デジタル化や顧客志向への変革は最重要課題(デロイト トーマツ コンサルティング)
2018年を振り返って
幅広いブランドがデジタルシフトを進めていますが、いわゆるGAFAやNetflix、Uber、Grab等、顧客体験(CX)をデジタルでリードするブランドと比較して、顧客の期待を大きく超えた新しい価値を提供できるまでには至っていません。特にブランドが強みとすべき、モノ・ソフトウェア・サービスが一体となったCXの提供は道半ばでしょう。ただし、多くの企業が顧客理解・分析の基礎となるCDP(Customer Data Platform)構築や、新たなデジタル推進組織の立ち上げに取り組んでおり、それらのビジネスへの貢献に期待しています。
2019年へ向けて
BtoCに限らず、BtoBや公共機関においても、デジタル化や顧客志向への変革は最重要課題です。経済産業省の提言した“デザイン経営”も一つの契機となるでしょう。

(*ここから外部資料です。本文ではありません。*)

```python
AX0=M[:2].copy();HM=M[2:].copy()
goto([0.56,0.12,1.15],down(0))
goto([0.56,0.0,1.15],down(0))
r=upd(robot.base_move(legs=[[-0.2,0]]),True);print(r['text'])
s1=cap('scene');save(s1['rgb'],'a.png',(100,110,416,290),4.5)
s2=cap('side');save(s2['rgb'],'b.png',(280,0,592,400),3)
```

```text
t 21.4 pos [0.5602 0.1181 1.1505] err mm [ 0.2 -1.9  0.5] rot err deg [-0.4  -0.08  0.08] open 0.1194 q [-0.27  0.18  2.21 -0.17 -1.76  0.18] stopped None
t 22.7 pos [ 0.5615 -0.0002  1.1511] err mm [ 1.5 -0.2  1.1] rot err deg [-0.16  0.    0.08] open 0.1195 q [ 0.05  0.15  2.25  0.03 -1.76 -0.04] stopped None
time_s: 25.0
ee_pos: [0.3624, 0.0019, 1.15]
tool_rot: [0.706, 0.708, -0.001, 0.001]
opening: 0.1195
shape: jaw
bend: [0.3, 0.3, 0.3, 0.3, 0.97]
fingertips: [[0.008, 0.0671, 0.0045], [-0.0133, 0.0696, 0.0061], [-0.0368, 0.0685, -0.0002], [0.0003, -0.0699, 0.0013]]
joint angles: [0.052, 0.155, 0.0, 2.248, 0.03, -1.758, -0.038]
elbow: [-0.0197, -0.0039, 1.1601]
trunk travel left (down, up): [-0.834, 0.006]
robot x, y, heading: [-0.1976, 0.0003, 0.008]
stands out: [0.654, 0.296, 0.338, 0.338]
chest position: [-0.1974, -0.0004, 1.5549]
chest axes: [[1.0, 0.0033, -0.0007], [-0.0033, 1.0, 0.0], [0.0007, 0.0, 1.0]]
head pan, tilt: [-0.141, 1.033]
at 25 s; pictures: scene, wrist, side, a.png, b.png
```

また、5Gや2020年のオリンピック・パラリンピックを前提とした、新たな挑戦にも期待が高まります。自社IDの活用だけでなく、ソーシャル・店舗を含め多様な接点で得られるデータを活用し、より深いCXの提供を実現するためには、テクノロジーの活用に加え、経営層・マーケターによるブランド全体での横断的なリーダーシップの発揮、人材育成、カルチャーチェンジ、M&Aを含めたエコシステムの構築が必要でしょう。

シニアマネジャー 武藤 隆是氏
Deloitte Digital/モニターデロイトにおける、Digital Strategy Lead。デジタルトランスフォーメーションをテーマとした、事業モデル変革、マーケティングマネジメント、テクノロジー戦略等、幅広いプロジェクトを手掛けている。